Robson Sérgio, funcionário do estúdio de rádio

Foto: Tircianny Araújo

Com o trabalho minha vida melhorou com certeza, melhorou meu crescimento, tanto financeiro como pessoal. Consegui independência financeira. O trabalho traz, de alguma forma, uma identidade para o ser humano, define o que você é.

Karine Capistrano, professora da Unifor

Foto: Tircianny Araújo

Com o trabalho, a minha experiência foi ampliada, mas as cobranças também aumentaram. Cobranças essas não somente exteriores, como as das instituições, mas também as que eu faço a mim mesma. Busco constantemente pelo meu aperfeiçoamento e crescimento profissional. O Dia do Trabalho passa tão rápido para mim que eu não consigo nem sentir. Por exemplo, amanhã mesmo eu passarei o dia trabalhando. Mas, de fato, essa é uma data para refletir, não é à toa que nesse dia muitas pessoas aproveitam para fazer manifestações e reivindicações pelos seus direitos.

Edvanda Nascimento, vendedora da Sorveteria Mandarina

Foto: Tircianny Araújo

Antes eu morava de aluguel e agora tenho casa própria, ou seja, o trabalho favoreceu e muito o meu aprendizado. Subi de cargo com a experiência que tenho, consegui um cargo melhor, antes trabalhava na cozinha, hoje sou caixa. Minha tendência é aprender mais e mais. Esse dia do trabalhador é importante para a gente fazer uma reflexão sobre o que podemos fazer de melhor na nossa vida. É um dia especial para todos os trabalhadores.

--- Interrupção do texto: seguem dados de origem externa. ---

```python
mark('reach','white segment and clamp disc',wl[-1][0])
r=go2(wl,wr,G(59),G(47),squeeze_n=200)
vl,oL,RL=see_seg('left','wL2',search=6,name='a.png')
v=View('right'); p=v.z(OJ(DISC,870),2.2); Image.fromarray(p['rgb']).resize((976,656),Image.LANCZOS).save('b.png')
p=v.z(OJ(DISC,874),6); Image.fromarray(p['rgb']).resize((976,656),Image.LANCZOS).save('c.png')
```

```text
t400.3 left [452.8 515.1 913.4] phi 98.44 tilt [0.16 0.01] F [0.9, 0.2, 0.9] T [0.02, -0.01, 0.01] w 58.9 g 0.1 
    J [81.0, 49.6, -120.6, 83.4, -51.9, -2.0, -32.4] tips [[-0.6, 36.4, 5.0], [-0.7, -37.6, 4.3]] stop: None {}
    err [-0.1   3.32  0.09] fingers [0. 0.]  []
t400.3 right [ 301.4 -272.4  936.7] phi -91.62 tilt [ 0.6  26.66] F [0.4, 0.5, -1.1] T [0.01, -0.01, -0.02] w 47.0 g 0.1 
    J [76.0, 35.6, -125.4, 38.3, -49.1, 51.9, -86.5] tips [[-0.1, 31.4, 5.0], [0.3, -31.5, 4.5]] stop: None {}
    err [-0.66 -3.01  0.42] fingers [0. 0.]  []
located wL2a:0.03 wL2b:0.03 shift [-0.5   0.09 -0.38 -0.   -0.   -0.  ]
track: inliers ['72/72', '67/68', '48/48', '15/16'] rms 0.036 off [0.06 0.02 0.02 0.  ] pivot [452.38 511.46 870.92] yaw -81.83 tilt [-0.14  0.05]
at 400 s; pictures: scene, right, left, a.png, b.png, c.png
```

Amilton Gadelha, trabalhador autônomo

Foto: Tircianny Araújo

O trabalho melhorou minha vida em termos financeiros. Esse dia significa o melhor dia, comemoramos a responsabilidade, a luta pela vida e a dignidade. Um dia especial para quem trabalha.

Jerônimo do Carmo, funcionário terceirizado da limpeza

Foto: Tircianny Araújo

Quando começamos a trabalhar, nossa visão muda. Com certeza minha vida melhorou, porque o trabalho engrandece o homem. Passei a ser mais independente, tive mais atitude. Esse dia significa mais do que um dia de folga, dia de descanso. A limpeza é importante porque mantém o ambiente de trabalho higienizado, mais organizado, e por isso o meu trabalho é importante.

Felipe Martins, proprietário da xérox da Comunicação Social

O trabalho é essencial na vida de cada um de nós. Não dá para viver sem trabalho, temos que ter uma obrigação. O dia do trabalhador é um dia que os grandes empresários deveriam respeitar, pois ainda assim o trabalhador é explorado.

Gleiciana Sampaio, vendedora da Livraria Smile

O trabalho é a necessidade de buscar um desenvolvimento, um crescimento, amadurecimento, um pensar diferente. Eu acho que o trabalho em si é reconhecido todos os dias, cada um depende de cada um. Acho importante ser favorecida pelo reconhecimento do trabalho.